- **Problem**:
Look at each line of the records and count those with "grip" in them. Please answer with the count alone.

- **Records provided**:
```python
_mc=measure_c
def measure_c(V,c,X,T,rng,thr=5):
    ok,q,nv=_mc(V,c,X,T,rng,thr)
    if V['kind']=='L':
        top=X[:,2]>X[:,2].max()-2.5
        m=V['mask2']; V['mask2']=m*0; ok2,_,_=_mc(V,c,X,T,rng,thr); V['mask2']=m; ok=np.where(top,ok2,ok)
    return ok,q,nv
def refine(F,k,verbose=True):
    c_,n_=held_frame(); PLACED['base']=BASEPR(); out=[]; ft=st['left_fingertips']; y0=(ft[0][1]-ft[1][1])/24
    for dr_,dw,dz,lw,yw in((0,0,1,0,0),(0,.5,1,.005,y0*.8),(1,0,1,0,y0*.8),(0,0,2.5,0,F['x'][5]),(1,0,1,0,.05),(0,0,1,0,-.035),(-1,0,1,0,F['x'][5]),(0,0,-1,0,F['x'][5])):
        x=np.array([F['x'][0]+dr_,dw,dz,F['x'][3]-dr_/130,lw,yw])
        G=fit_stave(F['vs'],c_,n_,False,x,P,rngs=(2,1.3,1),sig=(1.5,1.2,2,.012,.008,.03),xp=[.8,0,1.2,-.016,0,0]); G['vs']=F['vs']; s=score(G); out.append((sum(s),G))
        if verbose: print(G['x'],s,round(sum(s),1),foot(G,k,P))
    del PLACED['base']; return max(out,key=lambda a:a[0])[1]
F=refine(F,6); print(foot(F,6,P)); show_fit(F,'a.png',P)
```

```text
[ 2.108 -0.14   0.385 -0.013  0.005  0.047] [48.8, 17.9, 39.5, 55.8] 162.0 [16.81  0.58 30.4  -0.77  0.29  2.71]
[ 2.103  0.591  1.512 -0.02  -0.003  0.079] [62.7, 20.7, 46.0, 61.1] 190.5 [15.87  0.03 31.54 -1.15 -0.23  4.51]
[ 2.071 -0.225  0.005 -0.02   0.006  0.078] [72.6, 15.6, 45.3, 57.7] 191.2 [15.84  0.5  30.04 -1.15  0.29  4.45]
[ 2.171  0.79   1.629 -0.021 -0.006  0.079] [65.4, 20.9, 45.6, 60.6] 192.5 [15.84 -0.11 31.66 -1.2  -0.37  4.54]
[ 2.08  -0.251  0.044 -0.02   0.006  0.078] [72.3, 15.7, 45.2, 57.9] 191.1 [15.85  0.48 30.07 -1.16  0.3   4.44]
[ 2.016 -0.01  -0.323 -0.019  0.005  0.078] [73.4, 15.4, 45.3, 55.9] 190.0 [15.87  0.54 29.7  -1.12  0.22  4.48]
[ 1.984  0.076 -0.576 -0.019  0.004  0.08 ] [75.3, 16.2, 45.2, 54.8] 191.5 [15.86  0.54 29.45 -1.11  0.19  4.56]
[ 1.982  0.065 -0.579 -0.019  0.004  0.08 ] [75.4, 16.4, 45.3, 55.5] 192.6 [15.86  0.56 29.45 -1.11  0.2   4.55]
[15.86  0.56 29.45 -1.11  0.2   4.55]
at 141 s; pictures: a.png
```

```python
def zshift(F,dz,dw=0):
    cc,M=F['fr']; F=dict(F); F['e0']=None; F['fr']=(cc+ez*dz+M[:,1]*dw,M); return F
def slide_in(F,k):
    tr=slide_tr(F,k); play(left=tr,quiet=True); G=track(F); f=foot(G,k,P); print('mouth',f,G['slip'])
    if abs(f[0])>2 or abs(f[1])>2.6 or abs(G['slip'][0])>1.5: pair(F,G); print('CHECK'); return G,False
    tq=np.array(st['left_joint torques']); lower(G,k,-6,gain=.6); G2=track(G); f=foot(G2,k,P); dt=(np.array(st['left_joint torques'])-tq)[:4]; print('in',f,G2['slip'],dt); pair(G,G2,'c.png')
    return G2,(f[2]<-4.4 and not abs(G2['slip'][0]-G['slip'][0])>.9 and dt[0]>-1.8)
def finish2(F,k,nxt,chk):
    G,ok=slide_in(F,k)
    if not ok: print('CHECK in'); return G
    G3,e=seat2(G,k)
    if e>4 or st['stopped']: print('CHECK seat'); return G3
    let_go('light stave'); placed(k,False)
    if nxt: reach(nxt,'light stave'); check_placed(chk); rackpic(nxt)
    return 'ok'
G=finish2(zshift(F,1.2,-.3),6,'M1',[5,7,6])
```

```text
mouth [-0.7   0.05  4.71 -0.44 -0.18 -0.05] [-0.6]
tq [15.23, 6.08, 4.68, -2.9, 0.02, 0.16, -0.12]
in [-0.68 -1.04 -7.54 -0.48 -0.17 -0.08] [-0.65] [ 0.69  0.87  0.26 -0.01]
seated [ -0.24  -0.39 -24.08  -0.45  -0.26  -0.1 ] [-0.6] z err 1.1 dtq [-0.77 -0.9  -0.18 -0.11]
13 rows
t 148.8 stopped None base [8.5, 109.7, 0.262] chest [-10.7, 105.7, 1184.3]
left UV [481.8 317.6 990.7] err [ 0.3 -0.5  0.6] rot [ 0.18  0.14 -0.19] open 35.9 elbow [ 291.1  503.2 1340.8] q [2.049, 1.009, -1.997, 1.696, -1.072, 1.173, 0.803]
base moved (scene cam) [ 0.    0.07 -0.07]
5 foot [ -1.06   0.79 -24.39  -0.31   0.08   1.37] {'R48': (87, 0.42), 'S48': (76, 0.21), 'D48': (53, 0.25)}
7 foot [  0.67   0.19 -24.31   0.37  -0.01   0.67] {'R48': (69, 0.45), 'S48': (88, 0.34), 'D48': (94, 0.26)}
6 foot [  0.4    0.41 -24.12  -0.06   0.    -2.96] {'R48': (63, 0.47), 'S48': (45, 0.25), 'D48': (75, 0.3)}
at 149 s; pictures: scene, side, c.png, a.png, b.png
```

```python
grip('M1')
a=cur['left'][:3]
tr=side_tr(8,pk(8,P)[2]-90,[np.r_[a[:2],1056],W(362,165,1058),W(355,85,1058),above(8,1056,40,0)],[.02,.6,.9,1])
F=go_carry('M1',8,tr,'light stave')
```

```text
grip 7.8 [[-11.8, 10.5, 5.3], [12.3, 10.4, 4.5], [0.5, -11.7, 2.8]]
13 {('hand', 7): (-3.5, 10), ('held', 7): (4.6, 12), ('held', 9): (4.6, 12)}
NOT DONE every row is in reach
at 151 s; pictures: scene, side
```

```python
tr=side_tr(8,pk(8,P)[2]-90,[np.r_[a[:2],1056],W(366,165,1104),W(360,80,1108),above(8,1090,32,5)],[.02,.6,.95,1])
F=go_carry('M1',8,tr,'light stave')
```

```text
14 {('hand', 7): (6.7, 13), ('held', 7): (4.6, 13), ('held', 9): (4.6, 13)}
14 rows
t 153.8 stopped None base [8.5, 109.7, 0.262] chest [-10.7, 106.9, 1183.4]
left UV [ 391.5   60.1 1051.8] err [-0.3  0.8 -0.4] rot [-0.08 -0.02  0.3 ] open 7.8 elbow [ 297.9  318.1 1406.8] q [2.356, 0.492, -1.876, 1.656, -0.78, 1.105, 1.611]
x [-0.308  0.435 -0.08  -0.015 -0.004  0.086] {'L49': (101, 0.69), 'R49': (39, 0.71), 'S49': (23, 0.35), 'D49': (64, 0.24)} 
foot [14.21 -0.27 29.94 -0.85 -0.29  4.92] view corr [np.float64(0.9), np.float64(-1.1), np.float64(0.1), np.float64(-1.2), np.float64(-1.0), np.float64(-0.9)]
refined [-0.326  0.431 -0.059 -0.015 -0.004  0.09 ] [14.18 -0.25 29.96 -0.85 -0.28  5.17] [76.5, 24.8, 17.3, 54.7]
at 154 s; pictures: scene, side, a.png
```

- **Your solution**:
2